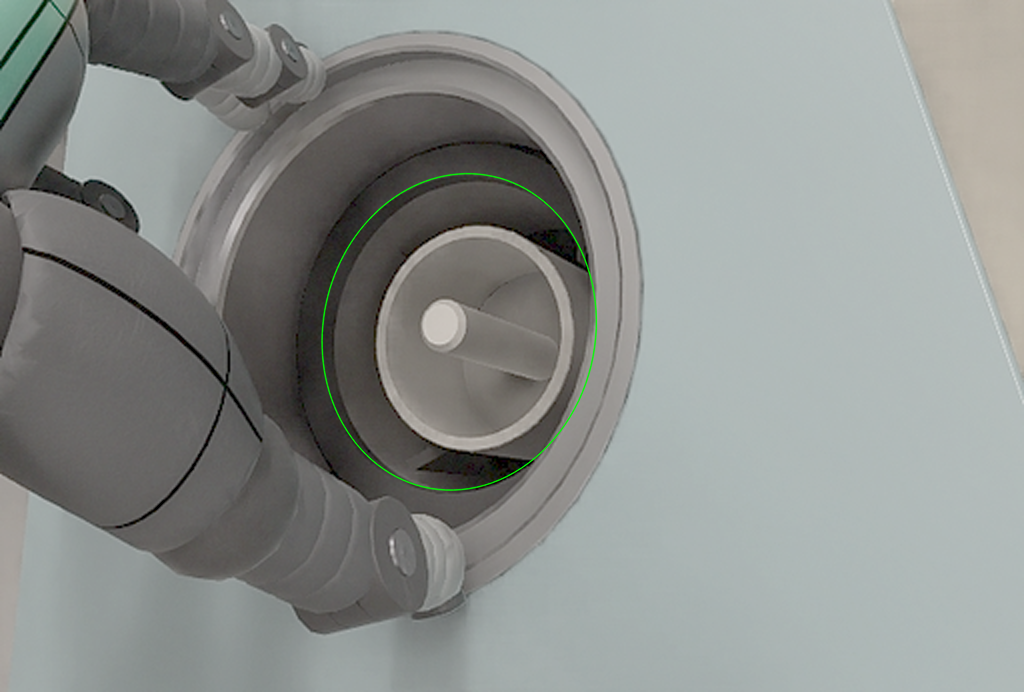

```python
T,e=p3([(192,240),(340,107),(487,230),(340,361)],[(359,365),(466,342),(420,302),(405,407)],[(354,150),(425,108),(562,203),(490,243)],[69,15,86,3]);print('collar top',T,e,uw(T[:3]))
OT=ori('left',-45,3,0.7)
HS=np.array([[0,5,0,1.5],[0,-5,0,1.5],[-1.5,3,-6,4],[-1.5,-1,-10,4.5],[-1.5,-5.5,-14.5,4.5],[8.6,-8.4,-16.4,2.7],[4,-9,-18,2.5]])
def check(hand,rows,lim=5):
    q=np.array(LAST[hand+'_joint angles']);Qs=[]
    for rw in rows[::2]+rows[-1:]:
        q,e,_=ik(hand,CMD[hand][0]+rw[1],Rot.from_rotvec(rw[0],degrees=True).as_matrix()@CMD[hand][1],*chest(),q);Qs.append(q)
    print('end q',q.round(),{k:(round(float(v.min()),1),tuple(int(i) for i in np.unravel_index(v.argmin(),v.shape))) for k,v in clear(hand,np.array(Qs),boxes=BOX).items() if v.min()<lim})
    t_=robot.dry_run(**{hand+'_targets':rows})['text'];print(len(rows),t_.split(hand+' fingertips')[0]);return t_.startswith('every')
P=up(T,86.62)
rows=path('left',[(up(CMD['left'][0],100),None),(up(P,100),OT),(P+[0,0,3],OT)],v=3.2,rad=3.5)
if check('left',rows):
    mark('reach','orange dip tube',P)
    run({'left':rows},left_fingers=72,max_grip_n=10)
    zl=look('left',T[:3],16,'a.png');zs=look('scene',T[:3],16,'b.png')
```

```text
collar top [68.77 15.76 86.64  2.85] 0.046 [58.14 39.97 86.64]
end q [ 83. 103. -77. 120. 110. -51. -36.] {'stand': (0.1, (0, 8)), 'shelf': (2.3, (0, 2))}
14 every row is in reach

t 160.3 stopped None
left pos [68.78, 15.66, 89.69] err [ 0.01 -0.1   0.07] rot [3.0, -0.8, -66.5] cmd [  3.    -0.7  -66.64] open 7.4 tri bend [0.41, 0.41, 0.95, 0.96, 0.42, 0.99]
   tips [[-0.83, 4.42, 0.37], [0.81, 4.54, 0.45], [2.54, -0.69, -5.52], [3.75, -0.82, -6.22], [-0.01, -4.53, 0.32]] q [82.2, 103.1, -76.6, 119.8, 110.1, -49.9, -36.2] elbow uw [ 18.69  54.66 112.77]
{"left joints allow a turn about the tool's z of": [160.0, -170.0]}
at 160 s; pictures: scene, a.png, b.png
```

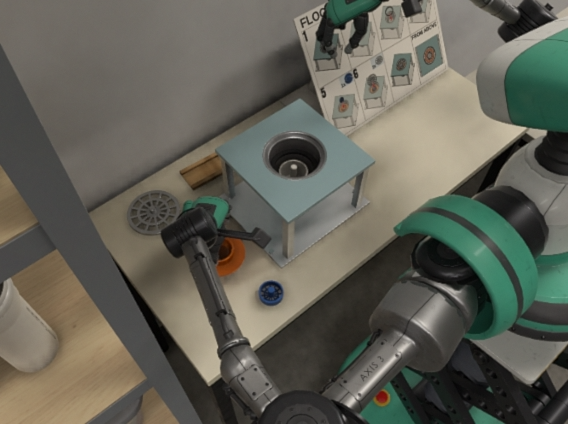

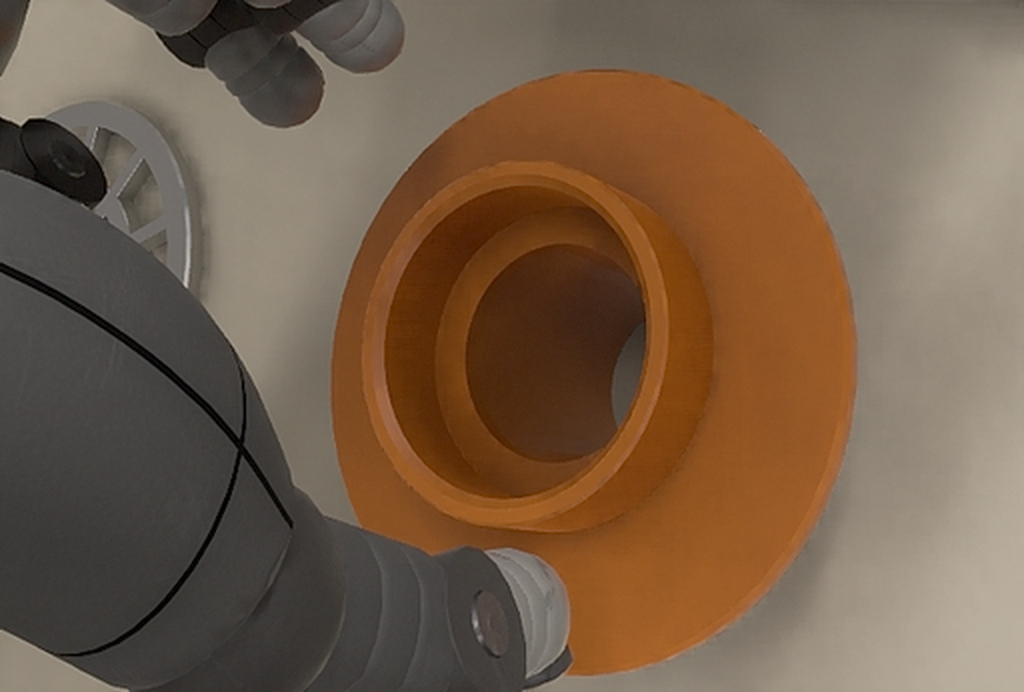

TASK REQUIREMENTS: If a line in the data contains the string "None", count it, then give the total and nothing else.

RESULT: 2